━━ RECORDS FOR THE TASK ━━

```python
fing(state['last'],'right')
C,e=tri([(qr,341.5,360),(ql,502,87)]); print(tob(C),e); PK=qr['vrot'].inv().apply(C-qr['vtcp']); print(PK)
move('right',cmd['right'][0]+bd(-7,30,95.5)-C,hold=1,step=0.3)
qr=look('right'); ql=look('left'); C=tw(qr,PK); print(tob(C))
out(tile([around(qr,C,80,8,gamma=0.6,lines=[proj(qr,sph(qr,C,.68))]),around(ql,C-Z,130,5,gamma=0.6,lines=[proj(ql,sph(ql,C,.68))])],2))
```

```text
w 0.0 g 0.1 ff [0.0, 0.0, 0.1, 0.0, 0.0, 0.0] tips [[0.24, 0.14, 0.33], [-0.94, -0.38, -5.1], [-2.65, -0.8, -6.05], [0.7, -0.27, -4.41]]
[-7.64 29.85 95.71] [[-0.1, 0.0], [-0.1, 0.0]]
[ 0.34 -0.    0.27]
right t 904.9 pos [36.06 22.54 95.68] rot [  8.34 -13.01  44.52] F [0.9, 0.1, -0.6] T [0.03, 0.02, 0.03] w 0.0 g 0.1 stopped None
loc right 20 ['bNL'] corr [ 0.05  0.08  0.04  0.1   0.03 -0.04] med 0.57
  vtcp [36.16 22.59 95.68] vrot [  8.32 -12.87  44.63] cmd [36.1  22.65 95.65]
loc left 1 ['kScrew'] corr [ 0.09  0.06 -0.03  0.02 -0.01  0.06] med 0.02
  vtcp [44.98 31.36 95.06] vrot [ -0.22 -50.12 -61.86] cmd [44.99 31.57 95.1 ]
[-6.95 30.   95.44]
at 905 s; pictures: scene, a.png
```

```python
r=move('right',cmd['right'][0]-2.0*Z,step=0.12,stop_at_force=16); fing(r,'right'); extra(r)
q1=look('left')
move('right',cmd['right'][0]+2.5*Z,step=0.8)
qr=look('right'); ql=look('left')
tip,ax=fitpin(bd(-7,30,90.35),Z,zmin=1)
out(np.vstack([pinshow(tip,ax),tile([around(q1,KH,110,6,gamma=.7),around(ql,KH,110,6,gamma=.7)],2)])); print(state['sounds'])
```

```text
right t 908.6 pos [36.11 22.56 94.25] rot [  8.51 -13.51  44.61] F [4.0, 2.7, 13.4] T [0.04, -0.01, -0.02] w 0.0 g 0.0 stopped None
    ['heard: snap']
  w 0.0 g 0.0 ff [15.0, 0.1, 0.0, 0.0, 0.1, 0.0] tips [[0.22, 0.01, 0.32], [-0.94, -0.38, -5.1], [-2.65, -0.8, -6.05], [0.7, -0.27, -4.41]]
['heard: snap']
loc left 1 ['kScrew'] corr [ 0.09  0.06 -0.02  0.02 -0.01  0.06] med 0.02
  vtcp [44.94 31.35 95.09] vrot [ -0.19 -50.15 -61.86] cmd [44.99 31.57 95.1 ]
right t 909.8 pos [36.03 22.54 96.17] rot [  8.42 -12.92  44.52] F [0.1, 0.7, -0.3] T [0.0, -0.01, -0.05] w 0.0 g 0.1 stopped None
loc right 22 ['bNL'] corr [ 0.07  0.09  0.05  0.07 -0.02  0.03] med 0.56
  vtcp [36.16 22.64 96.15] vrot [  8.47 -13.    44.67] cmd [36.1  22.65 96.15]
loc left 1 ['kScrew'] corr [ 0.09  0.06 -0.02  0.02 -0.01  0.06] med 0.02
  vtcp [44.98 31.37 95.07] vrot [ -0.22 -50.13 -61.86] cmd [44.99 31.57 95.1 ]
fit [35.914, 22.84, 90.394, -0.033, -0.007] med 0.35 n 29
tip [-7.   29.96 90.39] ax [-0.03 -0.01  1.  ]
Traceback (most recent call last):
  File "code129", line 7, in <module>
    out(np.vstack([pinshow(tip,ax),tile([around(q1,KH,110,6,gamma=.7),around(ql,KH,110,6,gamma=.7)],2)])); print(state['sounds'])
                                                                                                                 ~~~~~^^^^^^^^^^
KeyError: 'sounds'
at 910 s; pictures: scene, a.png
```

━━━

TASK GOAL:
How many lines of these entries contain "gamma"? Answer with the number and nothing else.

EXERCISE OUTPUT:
3